Harvoni Is Here: The Once-a-Day, Single Hep C Pill
The Hepatitis C community has been waiting a long time for a miracle – and Harvoni nearly fits the bill. Approved on October 10, 2014, Harvoni became the first Hepatitis C drug approved by the U.S. Food and Drug Administration (FDA) that does not require the patient to also take interferon or ribavirin. In the form of a once daily pill, Harvoni seems to be the medication many struggling with this infectious disease had been hoping for.
Of course, it shouldn’t be surprising that a drug with such fanfare comes with a steep price tag.
The U.S. Centers for Disease Control and Prevention estimate that more than 3 million Americans have chronic Hepatitis C, and most don’t know they have it.
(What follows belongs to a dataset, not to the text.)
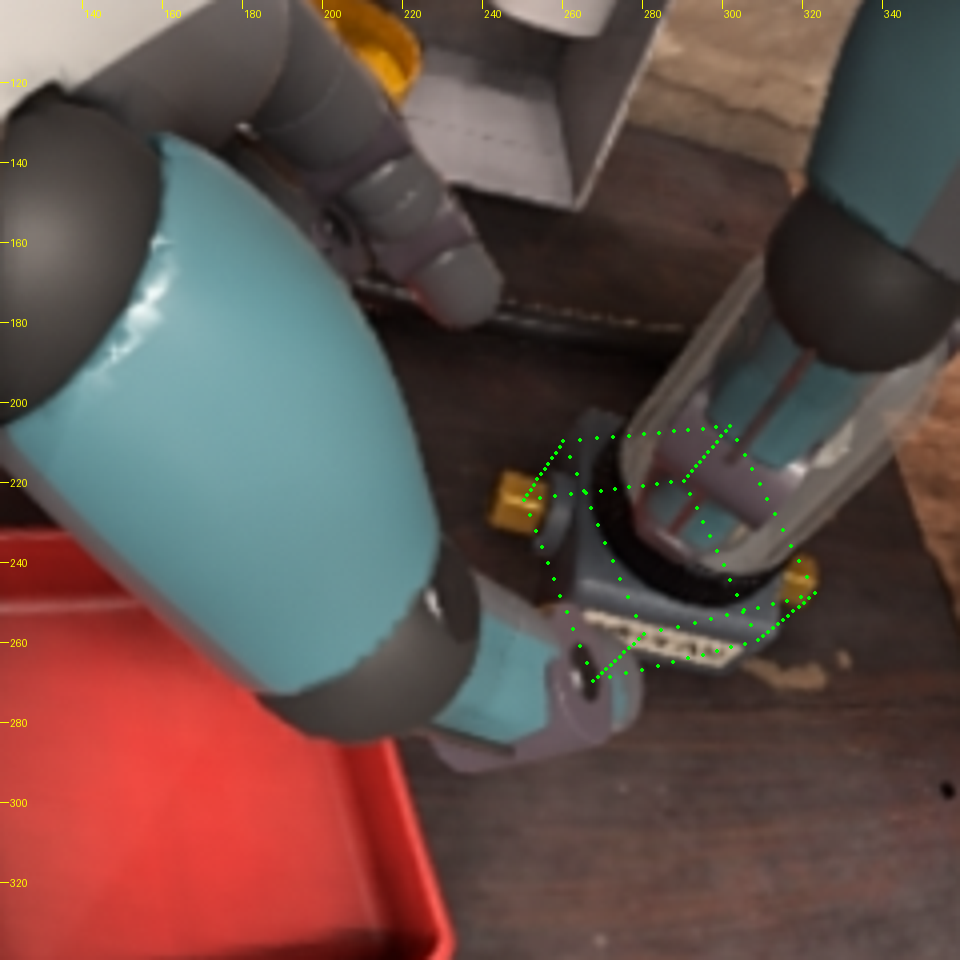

Part of its insidious nature, the Hepatitis C virus can linger for decades before presenting any symptoms. When issues such as jaundice and fatigue do arise, the liver has often incurred years of progressive damage. If undetected and untreated, Hepatitis C may lead to liver scarring, cirrhosis, liver cancer or liver failure.
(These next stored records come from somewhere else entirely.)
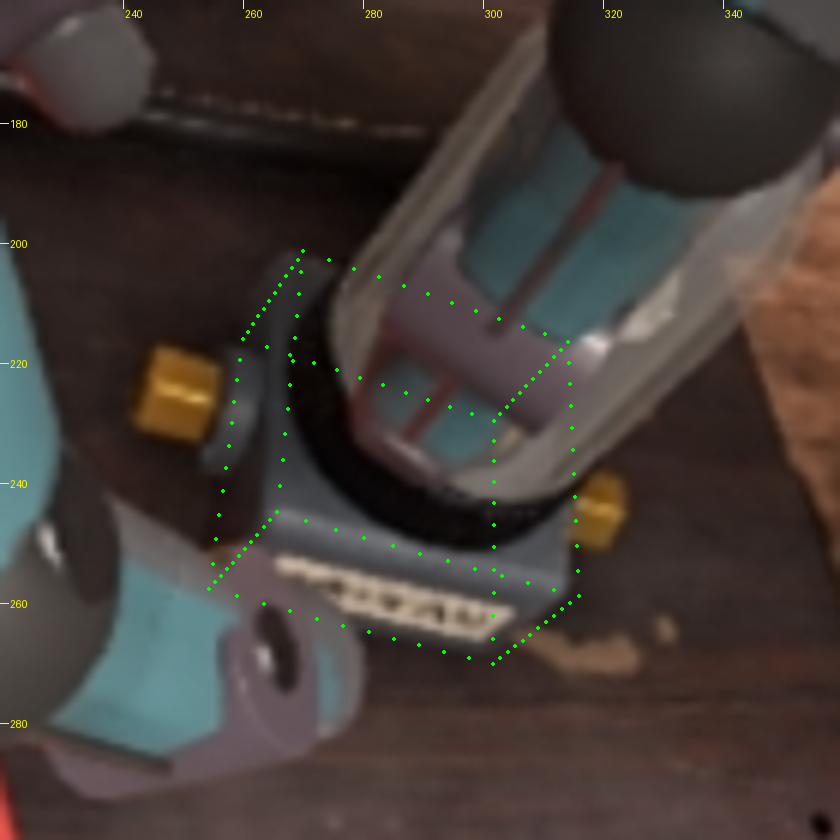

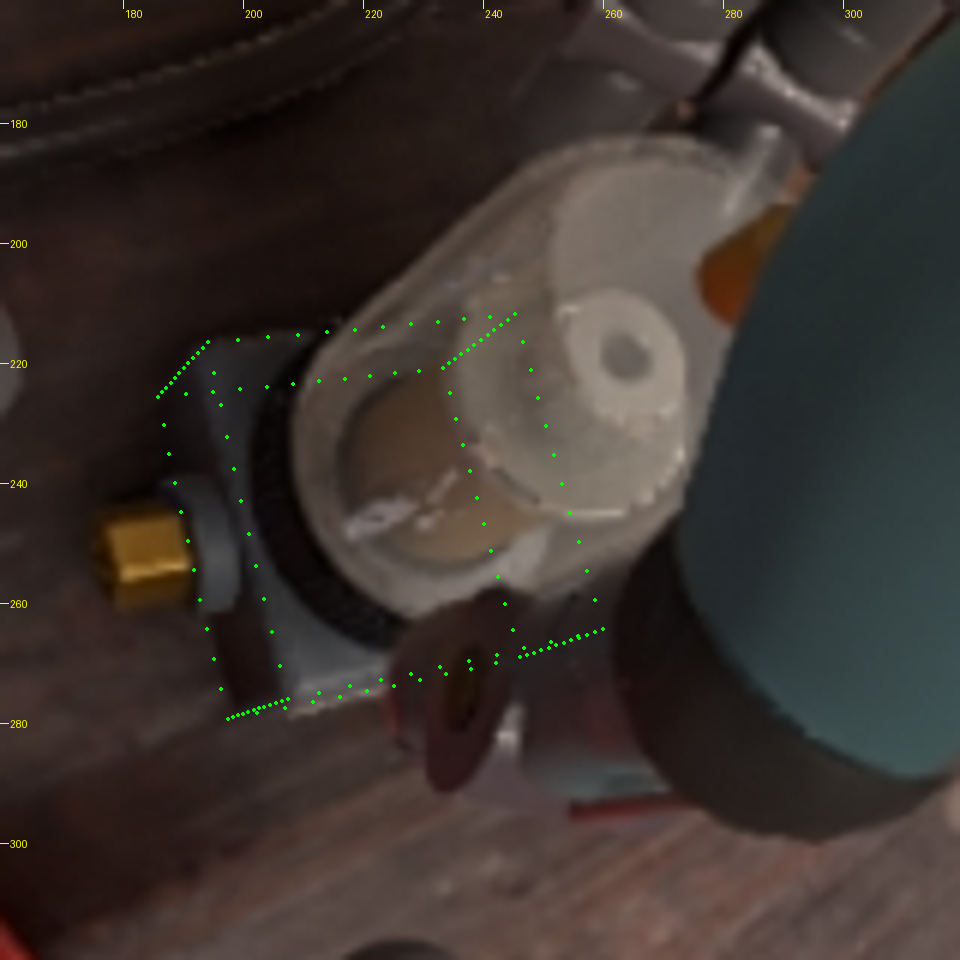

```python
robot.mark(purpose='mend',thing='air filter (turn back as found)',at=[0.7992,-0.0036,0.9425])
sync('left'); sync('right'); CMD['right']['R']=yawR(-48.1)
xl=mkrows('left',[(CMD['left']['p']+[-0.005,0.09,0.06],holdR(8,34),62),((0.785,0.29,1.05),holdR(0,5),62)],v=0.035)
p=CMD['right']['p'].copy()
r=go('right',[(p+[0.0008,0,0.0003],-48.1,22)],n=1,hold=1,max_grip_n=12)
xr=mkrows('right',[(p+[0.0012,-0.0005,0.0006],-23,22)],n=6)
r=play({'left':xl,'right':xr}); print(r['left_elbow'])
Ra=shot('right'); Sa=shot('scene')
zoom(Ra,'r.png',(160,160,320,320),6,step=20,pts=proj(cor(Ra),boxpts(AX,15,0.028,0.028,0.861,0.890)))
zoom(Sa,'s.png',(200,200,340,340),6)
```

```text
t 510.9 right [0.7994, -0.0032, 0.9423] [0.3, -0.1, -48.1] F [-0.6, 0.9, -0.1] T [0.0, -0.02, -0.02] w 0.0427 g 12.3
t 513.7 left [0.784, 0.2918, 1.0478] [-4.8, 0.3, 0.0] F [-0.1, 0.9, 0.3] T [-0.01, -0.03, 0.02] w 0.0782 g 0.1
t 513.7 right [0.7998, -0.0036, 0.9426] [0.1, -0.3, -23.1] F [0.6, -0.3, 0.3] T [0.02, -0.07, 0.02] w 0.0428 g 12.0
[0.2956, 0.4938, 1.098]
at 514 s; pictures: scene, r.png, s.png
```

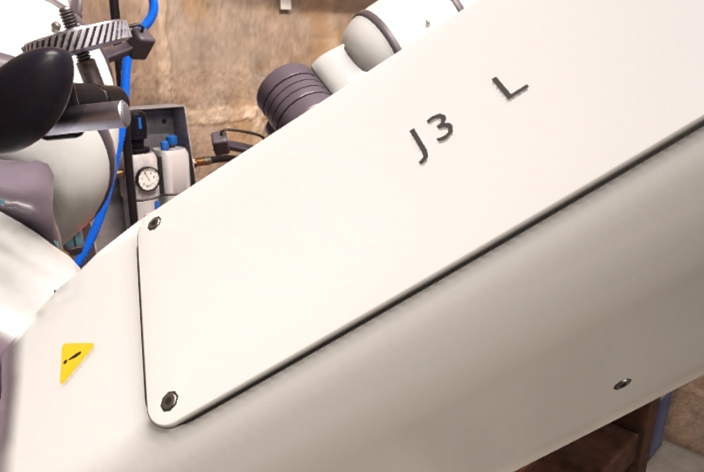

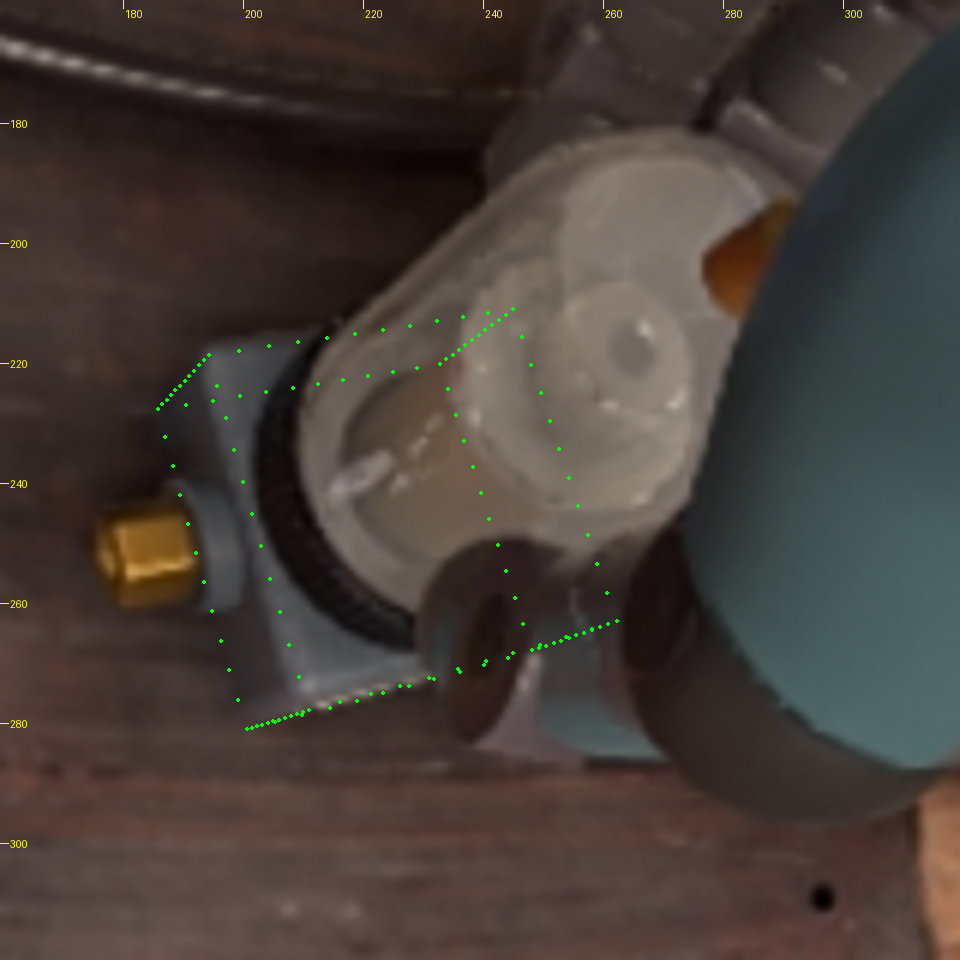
Interferon and ribavirin were the standard of care for Hepatitis C for many years, but their high incidence of severe side effects has transformed them into dreaded drugs. Besides their cure rate being about 50 percent or lower, many patients complained that interferon and ribavirin’s side effects – including nausea, diarrhea, itchy skin rashes, insomnia and severe depression – were worse than the disease itself.
Highly effective Hepatitis C treatments with minimal side effects have been in the works for decades. Anticipation of better treatment options has led many infected with this virus to pass on treatment until safer drugs with a high cure rate become available.
Known by the brand name Sovaldi, sofosbuvir was approved by the FDA in December of 2013 in combination with:
- ribavirin to treat patients with Hepatitis C genotypes 2 and 3
- pegylated interferon and ribavirin for treatment-naive patients with Hepatitis C genotypes 1 and 4
Although Sovaldi boasts high cure rates (over 90 percent) with a relatively low incidence of side effects, it has two undesirable traits:
- Combinations – Sovaldi must be combined with ribavirin and possibly interferon, two drugs associated with potentially severe side effects.
- Cost – In the U.S., Sovaldi costs approximately $1,000 per pill, bringing a one-month supply to $30,000. Most treatment regimens involve three to four months of Sovaldi – plus the cost of the ribavirin and interferon.
Harvoni is a combination of two medications by Gilead: ledipasvir and sofosbuvir. Containing 90 mg of ledipasvir and 400 mg of sofosbuvir, this once daily pill is taken orally with or without food.
Harvoni is officially the first interferon-free and ribavirin-free treatment for those with Hepatitis C genotype 1, the most common strain in North America. Without adding any other medications, Harvoni claims over a 90 percent cure rate.
Different treatment lengths have been advised for different groups:
- 2 months – Treatment-naïve patients without cirrhosis who have a baseline Hepatitis C RNA level less than 6 million IU/mL
- 3 months – Treatment-naïve patients with or without cirrhosis AND treatment-experienced patients without cirrhosis
- 6 months – Treatment-experienced patients with cirrhosis
The side effects of Harvoni pale in comparison to those associated with interferon or ribavirin. Nonetheless, all potent medications have drawbacks:
- Interactions – Harvoni may interact with rifampin (a drug typically prescribed for tuberculosis) and St. John’s Wort (an herb commonly used for depression and anxiety).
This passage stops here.